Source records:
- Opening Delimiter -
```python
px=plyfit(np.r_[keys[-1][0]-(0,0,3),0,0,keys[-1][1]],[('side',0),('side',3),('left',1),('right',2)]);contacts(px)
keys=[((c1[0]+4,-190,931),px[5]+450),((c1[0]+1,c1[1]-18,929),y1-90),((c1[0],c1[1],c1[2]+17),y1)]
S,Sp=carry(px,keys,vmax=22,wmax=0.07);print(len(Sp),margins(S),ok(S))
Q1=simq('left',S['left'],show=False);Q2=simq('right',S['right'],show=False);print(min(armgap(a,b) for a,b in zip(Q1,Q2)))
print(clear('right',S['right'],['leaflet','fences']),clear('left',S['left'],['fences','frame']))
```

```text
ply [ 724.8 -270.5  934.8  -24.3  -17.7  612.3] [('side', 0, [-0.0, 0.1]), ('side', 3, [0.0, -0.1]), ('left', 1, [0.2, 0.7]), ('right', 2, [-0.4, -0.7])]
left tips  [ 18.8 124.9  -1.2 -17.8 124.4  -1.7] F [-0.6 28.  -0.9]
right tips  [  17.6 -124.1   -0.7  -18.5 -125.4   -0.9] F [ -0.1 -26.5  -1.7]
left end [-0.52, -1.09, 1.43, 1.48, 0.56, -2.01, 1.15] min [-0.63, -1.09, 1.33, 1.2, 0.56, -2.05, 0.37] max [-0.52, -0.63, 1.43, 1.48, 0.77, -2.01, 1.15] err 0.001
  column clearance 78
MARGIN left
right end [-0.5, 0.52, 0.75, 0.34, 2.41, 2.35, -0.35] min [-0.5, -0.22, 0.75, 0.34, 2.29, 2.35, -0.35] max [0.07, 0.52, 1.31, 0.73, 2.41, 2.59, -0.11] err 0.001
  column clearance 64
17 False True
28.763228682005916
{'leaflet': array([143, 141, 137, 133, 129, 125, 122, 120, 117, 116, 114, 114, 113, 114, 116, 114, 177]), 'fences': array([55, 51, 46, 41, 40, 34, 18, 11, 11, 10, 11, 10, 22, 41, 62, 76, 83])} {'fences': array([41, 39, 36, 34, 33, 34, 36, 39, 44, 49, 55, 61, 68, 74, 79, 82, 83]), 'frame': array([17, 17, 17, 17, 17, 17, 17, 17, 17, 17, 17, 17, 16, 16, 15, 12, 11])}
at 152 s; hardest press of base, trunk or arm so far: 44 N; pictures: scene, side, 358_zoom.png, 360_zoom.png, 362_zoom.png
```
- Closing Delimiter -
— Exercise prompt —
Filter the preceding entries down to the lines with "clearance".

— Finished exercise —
  column clearance 78
  column clearance 64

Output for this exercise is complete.